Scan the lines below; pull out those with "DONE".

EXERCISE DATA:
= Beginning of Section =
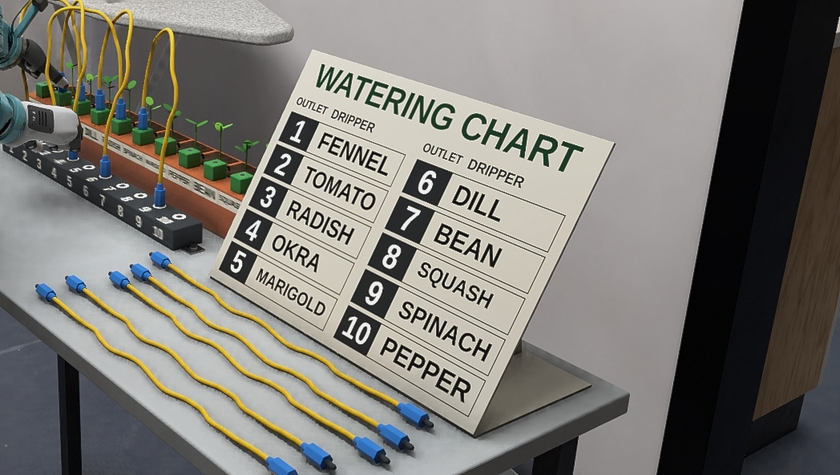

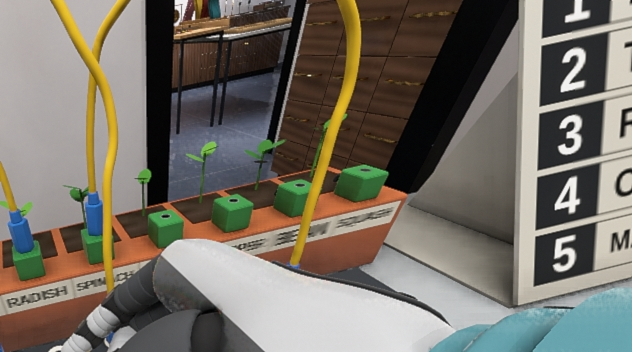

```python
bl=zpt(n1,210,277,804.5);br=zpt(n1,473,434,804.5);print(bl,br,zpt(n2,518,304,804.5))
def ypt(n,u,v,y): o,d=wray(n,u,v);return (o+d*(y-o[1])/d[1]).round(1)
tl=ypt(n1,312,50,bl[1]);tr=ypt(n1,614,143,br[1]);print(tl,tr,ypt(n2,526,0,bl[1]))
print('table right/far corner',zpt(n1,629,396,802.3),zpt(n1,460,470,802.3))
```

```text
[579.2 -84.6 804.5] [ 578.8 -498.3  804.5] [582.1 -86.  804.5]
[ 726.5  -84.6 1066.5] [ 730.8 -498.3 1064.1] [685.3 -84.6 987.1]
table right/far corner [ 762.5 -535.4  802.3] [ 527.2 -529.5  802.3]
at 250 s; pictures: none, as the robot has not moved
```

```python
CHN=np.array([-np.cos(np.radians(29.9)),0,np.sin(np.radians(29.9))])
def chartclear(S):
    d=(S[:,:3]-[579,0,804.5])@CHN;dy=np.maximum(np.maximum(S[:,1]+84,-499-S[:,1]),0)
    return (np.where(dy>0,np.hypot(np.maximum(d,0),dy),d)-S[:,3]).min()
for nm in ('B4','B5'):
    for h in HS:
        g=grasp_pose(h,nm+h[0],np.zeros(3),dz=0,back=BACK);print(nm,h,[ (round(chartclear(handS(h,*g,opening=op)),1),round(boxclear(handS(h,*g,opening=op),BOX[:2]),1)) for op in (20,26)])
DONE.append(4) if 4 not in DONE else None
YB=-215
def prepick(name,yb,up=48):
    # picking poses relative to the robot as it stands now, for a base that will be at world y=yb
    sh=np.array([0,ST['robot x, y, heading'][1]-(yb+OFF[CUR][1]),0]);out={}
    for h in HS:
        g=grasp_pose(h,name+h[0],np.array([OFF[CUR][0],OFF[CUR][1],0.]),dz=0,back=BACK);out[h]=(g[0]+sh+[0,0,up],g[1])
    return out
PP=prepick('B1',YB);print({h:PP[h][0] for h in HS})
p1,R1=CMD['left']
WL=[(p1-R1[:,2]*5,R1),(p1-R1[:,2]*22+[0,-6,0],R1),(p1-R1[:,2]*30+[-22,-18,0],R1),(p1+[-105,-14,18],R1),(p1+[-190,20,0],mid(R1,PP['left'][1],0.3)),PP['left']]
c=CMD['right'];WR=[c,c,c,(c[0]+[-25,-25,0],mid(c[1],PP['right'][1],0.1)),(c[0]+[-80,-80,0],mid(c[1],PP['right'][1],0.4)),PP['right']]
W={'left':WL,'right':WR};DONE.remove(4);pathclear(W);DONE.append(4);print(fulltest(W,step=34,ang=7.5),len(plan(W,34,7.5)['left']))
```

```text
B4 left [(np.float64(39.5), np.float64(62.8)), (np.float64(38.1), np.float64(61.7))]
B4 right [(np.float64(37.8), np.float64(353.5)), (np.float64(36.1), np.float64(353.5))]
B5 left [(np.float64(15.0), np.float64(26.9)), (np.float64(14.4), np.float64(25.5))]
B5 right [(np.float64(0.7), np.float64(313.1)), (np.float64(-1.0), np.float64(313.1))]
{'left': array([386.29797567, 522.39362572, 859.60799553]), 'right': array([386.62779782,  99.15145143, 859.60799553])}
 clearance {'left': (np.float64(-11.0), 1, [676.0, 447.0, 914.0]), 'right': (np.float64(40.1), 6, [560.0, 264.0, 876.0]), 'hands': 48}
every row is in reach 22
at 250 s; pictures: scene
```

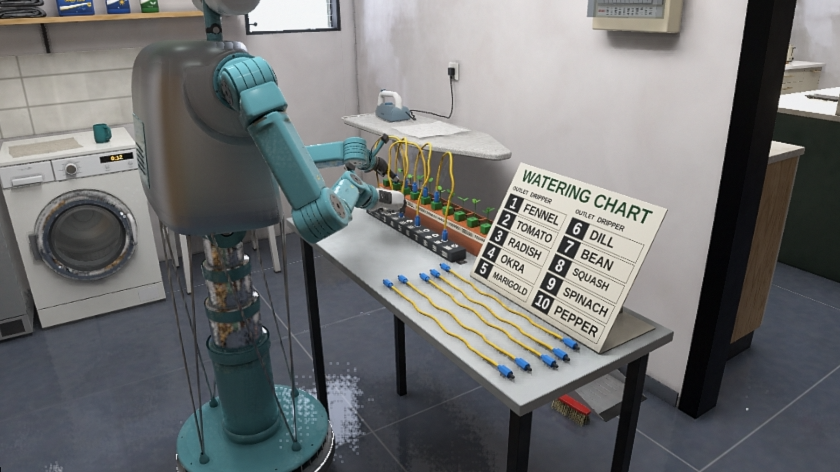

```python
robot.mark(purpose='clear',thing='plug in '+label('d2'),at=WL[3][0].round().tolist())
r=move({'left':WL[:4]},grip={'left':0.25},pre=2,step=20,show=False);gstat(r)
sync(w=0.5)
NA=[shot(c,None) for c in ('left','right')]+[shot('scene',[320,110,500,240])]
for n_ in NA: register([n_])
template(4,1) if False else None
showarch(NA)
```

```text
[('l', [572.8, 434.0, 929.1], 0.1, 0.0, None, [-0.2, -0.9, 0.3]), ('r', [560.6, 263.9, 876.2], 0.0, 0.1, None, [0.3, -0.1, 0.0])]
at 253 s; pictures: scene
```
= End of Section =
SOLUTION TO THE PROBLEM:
DONE.append(4) if 4 not in DONE else None
W={'left':WL,'right':WR};DONE.remove(4);pathclear(W);DONE.append(4);print(fulltest(W,step=34,ang=7.5),len(plan(W,34,7.5)['left']))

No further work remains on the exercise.